O magari, se proprio si è costretti a dare un contributo alla causa delle decifrazione di un’apoteosi, si deve tornare all’inizio di questo articolo. Per un’ora e mezzo Checco trascina il pubblico dalla parte sbagliata della presentabilità sociale, si impadronisce di ogni posizione insostenibile fuori dall’osteria: omofobo, anticomunista, maschilista, fan dell’anidride carbonica in associazione alle bevande. Ma non soltanto: il bambino che viene curato con ippoterapia e dieta vegana perché affetto da mutismo selettivo – il padre regista sta girando «Eutanasia mon amour», e ha abbandonato ogni interazione emotiva o qualcosa del genere – ricomincia a parlare perché Zalone lo tratta da bambino, e cioè dandogli una strigliata. Alla cena di beneficenza a Portofino il missionario si chiama don Fabergé, Hermès è la figlia del miliardario, tutti divorano aragosta mentre il maxischermo manda il documentario della fame nel mondo. C’è un po’ di ovvio, un po’ di infallibile Radical chic di Tom Wolfe riproposto quarant’anni dopo; c’è un po’ di liberazione dall’obbligo di essere sempre impeccabili: ci si sente sollevati a sentir dire a Zalone, e vedergli fare cose che non noi diremmo e faremmo mai, ma qualche volta le abbiamo pensate. C’è qualcosa di rivelatore in lui che descrive ai vecchi del paesino come sono fatti i bimbi, perché i bimbi stanno scomparendo, e quelli rimasti li trattiamo come piccoli rimbambiti di cristallo, con le migliaia di attività doposcuola, le terapia psicologica, la respirazione yoga (no grazie, dice Zalone, il mio respira già).
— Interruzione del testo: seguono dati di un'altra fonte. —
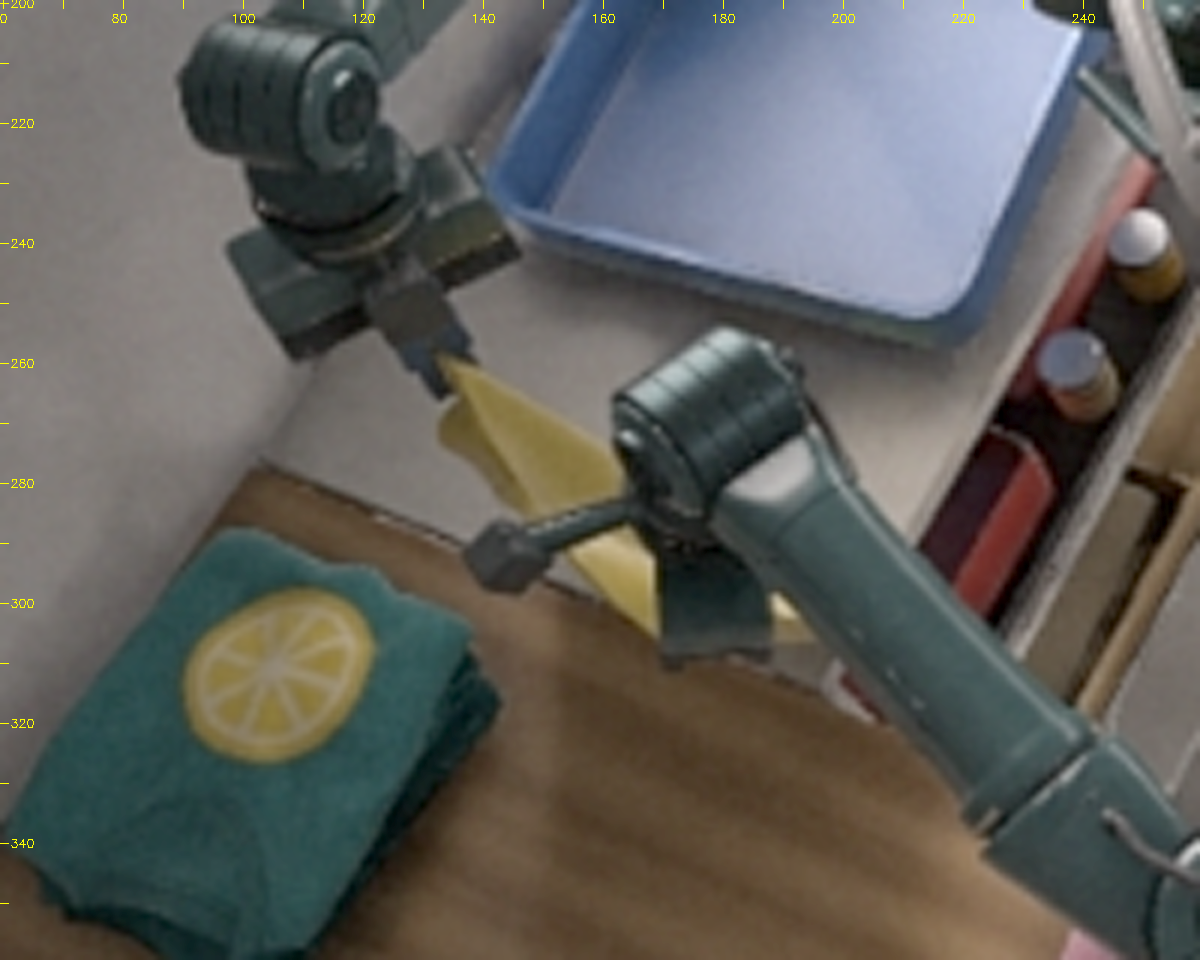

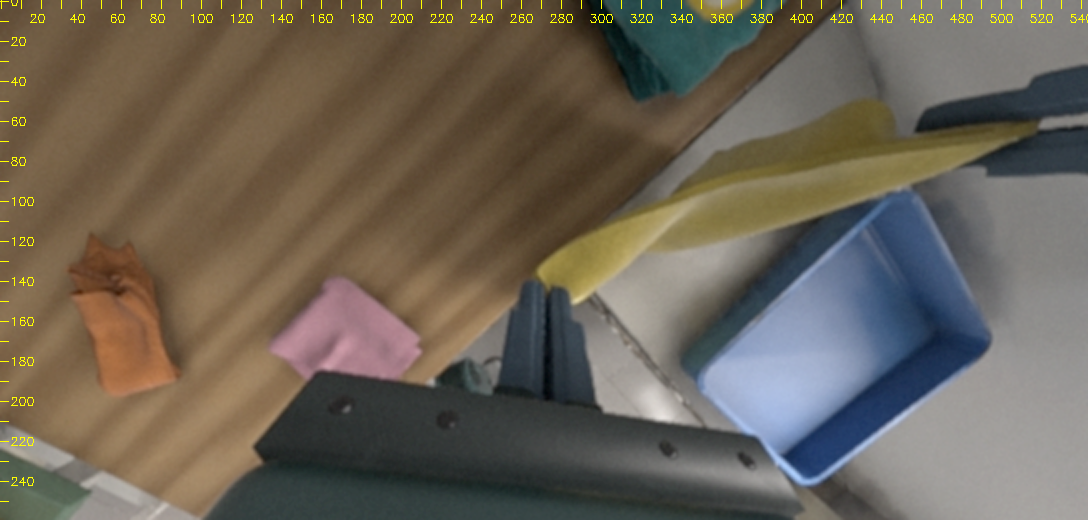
Alla fine il rebus è irrisolvibile. Ci sono tanti motivi per andare a vedere Zalone, anche se probabilmente non sono 44 milioni. Uno è centrale: le cose che funzionano non sono per forza le più belle. Ma tantomeno sono le più brutte: se non si capisce qualcosa di Zalone, non si capisce nulla di noi, di noi tutti (e anche la pedagogia è salva).